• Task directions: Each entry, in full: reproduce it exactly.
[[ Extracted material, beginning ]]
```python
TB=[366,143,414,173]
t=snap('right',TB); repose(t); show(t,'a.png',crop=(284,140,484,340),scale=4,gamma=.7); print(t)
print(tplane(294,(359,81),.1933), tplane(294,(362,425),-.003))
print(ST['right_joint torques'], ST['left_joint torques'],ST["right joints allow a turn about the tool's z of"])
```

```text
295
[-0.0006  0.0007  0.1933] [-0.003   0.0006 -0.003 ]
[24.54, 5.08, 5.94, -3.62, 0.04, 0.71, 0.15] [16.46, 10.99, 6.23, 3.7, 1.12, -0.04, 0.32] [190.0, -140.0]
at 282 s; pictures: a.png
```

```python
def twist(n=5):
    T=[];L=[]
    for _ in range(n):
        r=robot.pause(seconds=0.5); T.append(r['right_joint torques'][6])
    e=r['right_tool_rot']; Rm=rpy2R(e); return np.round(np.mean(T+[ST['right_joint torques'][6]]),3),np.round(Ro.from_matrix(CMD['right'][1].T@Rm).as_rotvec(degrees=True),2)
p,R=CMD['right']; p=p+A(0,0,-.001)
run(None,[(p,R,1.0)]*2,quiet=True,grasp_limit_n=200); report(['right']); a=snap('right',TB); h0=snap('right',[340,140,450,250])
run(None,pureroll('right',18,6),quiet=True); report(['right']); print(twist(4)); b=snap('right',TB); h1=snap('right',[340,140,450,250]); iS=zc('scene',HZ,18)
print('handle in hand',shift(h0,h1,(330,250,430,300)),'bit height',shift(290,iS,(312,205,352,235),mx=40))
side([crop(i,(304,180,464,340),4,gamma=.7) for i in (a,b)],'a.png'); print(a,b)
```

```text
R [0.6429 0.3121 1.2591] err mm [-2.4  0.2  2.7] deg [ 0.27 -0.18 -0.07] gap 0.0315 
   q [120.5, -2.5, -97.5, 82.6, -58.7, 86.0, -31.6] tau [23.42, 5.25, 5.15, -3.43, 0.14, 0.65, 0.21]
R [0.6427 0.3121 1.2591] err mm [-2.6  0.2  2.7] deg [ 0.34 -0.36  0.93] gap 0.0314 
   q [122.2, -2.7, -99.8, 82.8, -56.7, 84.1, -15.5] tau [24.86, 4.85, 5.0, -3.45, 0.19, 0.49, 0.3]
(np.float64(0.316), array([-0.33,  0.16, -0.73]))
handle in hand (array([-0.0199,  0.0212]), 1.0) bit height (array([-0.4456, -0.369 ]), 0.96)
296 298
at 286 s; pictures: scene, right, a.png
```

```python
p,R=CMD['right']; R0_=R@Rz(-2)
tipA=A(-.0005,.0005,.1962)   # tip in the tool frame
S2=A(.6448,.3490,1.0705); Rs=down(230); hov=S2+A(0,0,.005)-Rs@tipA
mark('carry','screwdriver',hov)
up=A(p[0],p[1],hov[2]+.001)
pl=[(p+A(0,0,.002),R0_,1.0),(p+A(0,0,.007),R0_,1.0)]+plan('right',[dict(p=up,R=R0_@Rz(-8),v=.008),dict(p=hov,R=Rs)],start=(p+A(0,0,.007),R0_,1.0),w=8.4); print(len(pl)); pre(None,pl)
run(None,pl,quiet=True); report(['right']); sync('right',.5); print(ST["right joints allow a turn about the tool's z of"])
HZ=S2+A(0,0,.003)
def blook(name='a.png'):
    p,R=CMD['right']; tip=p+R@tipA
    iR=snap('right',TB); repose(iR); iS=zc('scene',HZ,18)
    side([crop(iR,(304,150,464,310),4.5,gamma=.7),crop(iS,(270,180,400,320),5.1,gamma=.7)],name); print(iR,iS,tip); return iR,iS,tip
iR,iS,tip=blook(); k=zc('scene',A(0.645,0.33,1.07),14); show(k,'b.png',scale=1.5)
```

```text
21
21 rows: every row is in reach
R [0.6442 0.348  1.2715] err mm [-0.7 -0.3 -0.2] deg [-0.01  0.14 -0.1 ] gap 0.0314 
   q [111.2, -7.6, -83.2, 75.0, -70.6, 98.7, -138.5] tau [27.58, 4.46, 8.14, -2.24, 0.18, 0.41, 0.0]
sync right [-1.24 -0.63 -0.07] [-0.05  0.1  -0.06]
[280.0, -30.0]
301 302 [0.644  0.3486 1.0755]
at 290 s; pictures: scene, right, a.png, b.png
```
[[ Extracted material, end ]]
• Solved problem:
```python
TB=[366,143,414,173]
t=snap('right',TB); repose(t); show(t,'a.png',crop=(284,140,484,340),scale=4,gamma=.7); print(t)
print(tplane(294,(359,81),.1933), tplane(294,(362,425),-.003))
print(ST['right_joint torques'], ST['left_joint torques'],ST["right joints allow a turn about the tool's z of"])
```

```text
295
[-0.0006  0.0007  0.1933] [-0.003   0.0006 -0.003 ]
[24.54, 5.08, 5.94, -3.62, 0.04, 0.71, 0.15] [16.46, 10.99, 6.23, 3.7, 1.12, -0.04, 0.32] [190.0, -140.0]
at 282 s; pictures: a.png
```

```python
def twist(n=5):
    T=[];L=[]
    for _ in range(n):
        r=robot.pause(seconds=0.5); T.append(r['right_joint torques'][6])
    e=r['right_tool_rot']; Rm=rpy2R(e); return np.round(np.mean(T+[ST['right_joint torques'][6]]),3),np.round(Ro.from_matrix(CMD['right'][1].T@Rm).as_rotvec(degrees=True),2)
p,R=CMD['right']; p=p+A(0,0,-.001)
run(None,[(p,R,1.0)]*2,quiet=True,grasp_limit_n=200); report(['right']); a=snap('right',TB); h0=snap('right',[340,140,450,250])
run(None,pureroll('right',18,6),quiet=True); report(['right']); print(twist(4)); b=snap('right',TB); h1=snap('right',[340,140,450,250]); iS=zc('scene',HZ,18)
print('handle in hand',shift(h0,h1,(330,250,430,300)),'bit height',shift(290,iS,(312,205,352,235),mx=40))
side([crop(i,(304,180,464,340),4,gamma=.7) for i in (a,b)],'a.png'); print(a,b)
```

```text
R [0.6429 0.3121 1.2591] err mm [-2.4  0.2  2.7] deg [ 0.27 -0.18 -0.07] gap 0.0315 
   q [120.5, -2.5, -97.5, 82.6, -58.7, 86.0, -31.6] tau [23.42, 5.25, 5.15, -3.43, 0.14, 0.65, 0.21]
R [0.6427 0.3121 1.2591] err mm [-2.6  0.2  2.7] deg [ 0.34 -0.36  0.93] gap 0.0314 
   q [122.2, -2.7, -99.8, 82.8, -56.7, 84.1, -15.5] tau [24.86, 4.85, 5.0, -3.45, 0.19, 0.49, 0.3]
(np.float64(0.316), array([-0.33,  0.16, -0.73]))
handle in hand (array([-0.0199,  0.0212]), 1.0) bit height (array([-0.4456, -0.369 ]), 0.96)
296 298
at 286 s; pictures: scene, right, a.png
```

```python
p,R=CMD['right']; R0_=R@Rz(-2)
tipA=A(-.0005,.0005,.1962)   # tip in the tool frame
S2=A(.6448,.3490,1.0705); Rs=down(230); hov=S2+A(0,0,.005)-Rs@tipA
mark('carry','screwdriver',hov)
up=A(p[0],p[1],hov[2]+.001)
pl=[(p+A(0,0,.002),R0_,1.0),(p+A(0,0,.007),R0_,1.0)]+plan('right',[dict(p=up,R=R0_@Rz(-8),v=.008),dict(p=hov,R=Rs)],start=(p+A(0,0,.007),R0_,1.0),w=8.4); print(len(pl)); pre(None,pl)
run(None,pl,quiet=True); report(['right']); sync('right',.5); print(ST["right joints allow a turn about the tool's z of"])
HZ=S2+A(0,0,.003)
def blook(name='a.png'):
    p,R=CMD['right']; tip=p+R@tipA
    iR=snap('right',TB); repose(iR); iS=zc('scene',HZ,18)
    side([crop(iR,(304,150,464,310),4.5,gamma=.7),crop(iS,(270,180,400,320),5.1,gamma=.7)],name); print(iR,iS,tip); return iR,iS,tip
iR,iS,tip=blook(); k=zc('scene',A(0.645,0.33,1.07),14); show(k,'b.png',scale=1.5)
```

```text
21
21 rows: every row is in reach
R [0.6442 0.348  1.2715] err mm [-0.7 -0.3 -0.2] deg [-0.01  0.14 -0.1 ] gap 0.0314 
   q [111.2, -7.6, -83.2, 75.0, -70.6, 98.7, -138.5] tau [27.58, 4.46, 8.14, -2.24, 0.18, 0.41, 0.0]
sync right [-1.24 -0.63 -0.07] [-0.05  0.1  -0.06]
[280.0, -30.0]
301 302 [0.644  0.3486 1.0755]
at 290 s; pictures: scene, right, a.png, b.png
```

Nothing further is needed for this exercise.